Posted on April 29, 2009. Filed under: GP-led health centres, News stories | Tags: , |

Pulse | By Steve Nowottny | 29 April 2009

NHS managers are beginning moves to renegotiate contracts for out-of-hours services because of a fall in demand since the launch of GP-led health centres.

An evaluation at one of the first of the centres in the country to open has found large numbers of patients are choosing to use it rather than the local out-of-hours provider.

Primary care academics are predicting that the value of out-of-hours contracts could fall sharply because of the heavy overlap with GP-led health centres in the early evening and particularly at weekends.

Managers at NHS Northamptonshire reported that patients seeking care at the weekends had been flocking to the walk-in facilities at the new Darzi centre.

The PCT reported a ‘marked decrease’ in out-of-hours attendances in the town of Corby since the Lakeside Plus GP-led health centre opened in early December.
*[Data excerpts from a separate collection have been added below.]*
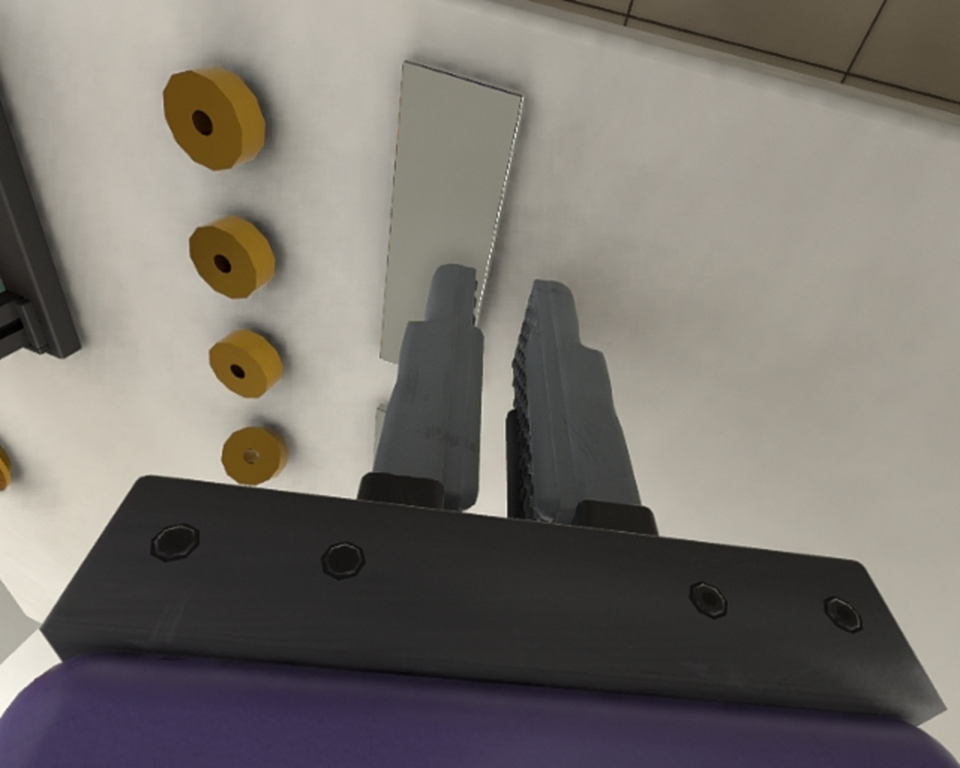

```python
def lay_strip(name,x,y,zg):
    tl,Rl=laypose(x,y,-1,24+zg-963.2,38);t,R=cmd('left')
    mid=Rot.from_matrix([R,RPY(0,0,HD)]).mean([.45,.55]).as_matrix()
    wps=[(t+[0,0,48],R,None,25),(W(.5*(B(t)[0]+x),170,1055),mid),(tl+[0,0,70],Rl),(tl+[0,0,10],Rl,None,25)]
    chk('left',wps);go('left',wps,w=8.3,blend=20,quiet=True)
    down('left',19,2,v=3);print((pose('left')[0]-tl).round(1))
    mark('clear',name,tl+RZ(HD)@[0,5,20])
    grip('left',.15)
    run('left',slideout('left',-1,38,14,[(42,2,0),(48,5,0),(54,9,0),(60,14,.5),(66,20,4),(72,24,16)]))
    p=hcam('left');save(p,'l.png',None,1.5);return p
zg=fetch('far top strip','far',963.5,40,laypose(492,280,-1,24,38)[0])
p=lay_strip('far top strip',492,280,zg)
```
And it has wasted no time in trying to re-negotiate the levels of funding for out-of-hours care. The trust is currently tendering for a new out-of-hours provider and said it would be trying to drive down the cost of the contract.

Nicki Price, associate director, Primary Care Contracts and Market Development at NHS Northamptonshire, told Pulse: ‘We absolutely expect to see an impact in what we pay for the out-of-hours services as a result of the 8-8, because obviously there’s activity shifting around the system.

Professor Chris Ham, professor of health policy and management at the University of Birmingham, said he believed other out-of-hours providers would face similar pressures:

‘I predict two scenarios. For some patients who are not currently able to access services, these will be additional and generate more demand.

‘For other patients, it will be a diversion from services that they otherwise would have used, such as their own GP practice, out of hours and A&E taking pressure of hospitals for cases that are more appropriately dealt with by these GP services.

Walk-in numbers at the Northamptonshire centre have been far higher than expected, with a total of 1,201 patients in March compared with an estimate of just under 700.

But Ms Price said the centre had only registered around 250 patients by the end of March – compared with a projected 500 – partly because a local house-building programme had stalled due to the recession.